The recently announced Platform9 Managed Kubernetes (PMK) is an on-premises enterprise Kubernetes solution with an unusual twist: while clusters run on a user’s internal hardware, their provisioning, monitoring, troubleshooting and overall life cycle is managed remotely from the Platform9 SaaS application. While users love the intuitive experience and ease of use of this deployment model, this approach poses interesting technical challenges. In this article, we will first describe the motivation and deployment architecture of PMK, and then present an overview of the technical challenges we faced and how our engineering team addressed them.

Multi-OS bootstrap model

Like its predecessor, Managed OpenStack, PMK aims to make it as easy as possible for an enterprise customer to deploy and operate a “private cloud”, which, in the current context, means one or more Kubernetes clusters. To accommodate customers who standardize on a specific Linux distro, our installation process uses a “bare OS” or “bring your own OS” model, which means that an administrator deploys PMK to existing Linux nodes by installing a simple RPM or Deb package on their favorite OS (Ubuntu-14, CentOS-7, or RHEL-7).
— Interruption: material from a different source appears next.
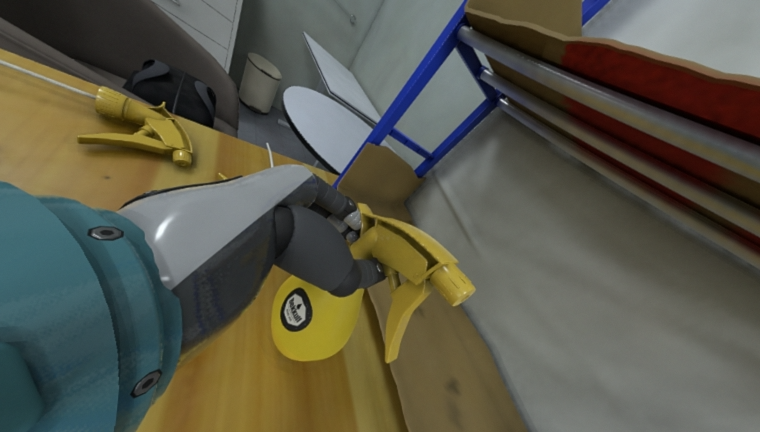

The package, which the administrator downloads from their Platform9 SaaS portal, starts an agent which is preconfigured with all the information and credentials needed to securely connect to and register itself with the customer’s Platform9 SaaS controller running on the WAN.

Node management

The first challenge was configuring Kubernetes nodes in the absence of a bare-metal cloud API and SSH access into nodes. We solved it using the node pool concept and configuration management techniques. Every node running the agent automatically shows up in the SaaS portal, which allows the user to authorize the node for use with Kubernetes. A newly authorized node automatically enters a node pool, indicating that it is available but not used in any clusters. Independently, the administrator can create one or more Kubernetes clusters, which start out empty. At any later time, he or she can request one or more nodes to be attached to any cluster. PMK fulfills the request by transferring the specified number of nodes from the pool to the cluster. When a node is authorized, its agent becomes a configuration management agent, polling for instructions from a CM server running in the SaaS application and capable of downloading and configuring software.

Cluster creation and node attach/detach operations are exposed to administrators via a REST API, a CLI utility named qb, and the SaaS-based Web UI. The following screenshot shows the Web UI displaying one 3-node cluster named clus100, one empty cluster clus101, and the three nodes.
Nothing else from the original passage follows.